Sen concludes on a highly critical note: “My primary concern, however, is that the illusions generated by those distorted perceptions of prosperity may prevent India from bringing social deprivations into political focus, which is essential for achieving what needs to be done for Indians at large through its democratic system. A fuller understanding of the real conditions of the mass of neglected Indians and what can be done to improve their lives through public policy should be a central issue in the politics of India.”
6 comments:
Amartya Sen has hit the nail on the head. GDP is not an all-emcompassing number and education at all levels is ignored as much as health care, if not more.
Thank you for a good article.
Always a delight to read Sen (and you too MKB :-). His book Freedom as Development fundamentally changed my thinking on socio/economic issues.
This is an excellent article. Well said. Kudos.
But here is something else to consider:
After Mao's initial policy of maximizing population growth turned into a disaster (check "Ma Yinchu" on wikipedia), the Chinese government moved to limit population growth to try and allow at least some increase in the standard of living. History is clear: without an open frontier, it is impossible to increase living standards when everyone has six kids starting at age 14 (at least, excepting the odd small trading island). Nobody beats supply and demand: 100 starving people competing for every job makes wages go down not up.
But in India we have had the opposite: the elites are pushing to maximize population growth to keep wages low! (Although they have classified their demographic data, I suspect to try and hide this). A billionaire Indian was recently on the Daily Show with Jon Stewart, and he burbled about how they now know that rapid population growth is good because "people are the ultimate resource" - yes, if you consider people as cattle and your fortune depends on an unlimited number of 25-cents-an hour serfs.
China is pushing for massive capital and technological investment to boost per-capita domestic production, India is largely ignoring investment and pushing to keep wages as low as possible to compete for labor contracts in the global economy based on low wage rates alone. In other words, India's only real product is poverty. It's an easy way to make a quick buck, but in the long run it will lead to social upheavals and collapse. It always has in the past, as the Chinese (good students of history that they are) are so well aware.
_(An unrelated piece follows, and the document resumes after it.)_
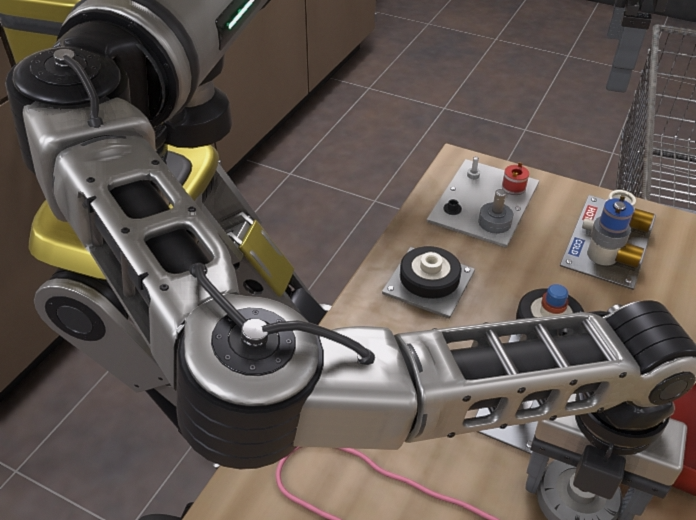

MKB you write with a certain admirable yet biased insightfulness. I have read your articles since the last few years,and although i am unabashedly more traditionally to the right of the indian political spectrum, however I enjoy your incisive and analytical representation of geopolitical facts from a more left-liberal leaning.
MKB my advise is , that you ought to see the other more hawkish/nationalist perspective from among the diplomatic corp at South Block with a more sympathatic prism, I find that you are very critical of any notions that potray India's projected rise to Great Power status in the 21st century world. Being a career diplomat and having served as India's representative around the world does it not put our nation in poor light that someone of your stature potrays the motherland in such light.
Rahul Singh Gautam
Perth, Australia
MBK is an exceptional writer analyst.